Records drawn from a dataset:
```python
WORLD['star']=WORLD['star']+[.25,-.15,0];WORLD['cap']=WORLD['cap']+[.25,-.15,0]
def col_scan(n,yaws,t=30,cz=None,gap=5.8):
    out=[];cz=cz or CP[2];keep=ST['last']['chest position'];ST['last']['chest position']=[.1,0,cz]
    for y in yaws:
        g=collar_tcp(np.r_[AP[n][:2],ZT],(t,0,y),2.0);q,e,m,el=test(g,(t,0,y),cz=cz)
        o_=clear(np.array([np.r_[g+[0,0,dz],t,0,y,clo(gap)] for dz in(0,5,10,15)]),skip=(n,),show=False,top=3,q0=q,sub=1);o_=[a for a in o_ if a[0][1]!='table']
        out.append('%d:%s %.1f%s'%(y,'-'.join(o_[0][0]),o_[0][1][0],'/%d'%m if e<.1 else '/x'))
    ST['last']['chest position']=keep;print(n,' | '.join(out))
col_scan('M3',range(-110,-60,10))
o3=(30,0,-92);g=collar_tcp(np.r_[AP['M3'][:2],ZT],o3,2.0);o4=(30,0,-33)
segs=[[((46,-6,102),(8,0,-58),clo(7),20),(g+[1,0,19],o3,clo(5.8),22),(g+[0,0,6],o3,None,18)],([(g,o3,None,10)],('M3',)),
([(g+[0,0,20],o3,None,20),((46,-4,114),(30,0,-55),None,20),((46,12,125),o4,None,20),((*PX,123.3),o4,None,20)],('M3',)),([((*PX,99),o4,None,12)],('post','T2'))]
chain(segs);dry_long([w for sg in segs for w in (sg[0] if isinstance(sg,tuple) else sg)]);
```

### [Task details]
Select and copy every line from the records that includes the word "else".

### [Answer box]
        out.append('%d:%s %.1f%s'%(y,'-'.join(o_[0][0]),o_[0][1][0],'/%d'%m if e<.1 else '/x'))
chain(segs);dry_long([w for sg in segs for w in (sg[0] if isinstance(sg,tuple) else sg)]);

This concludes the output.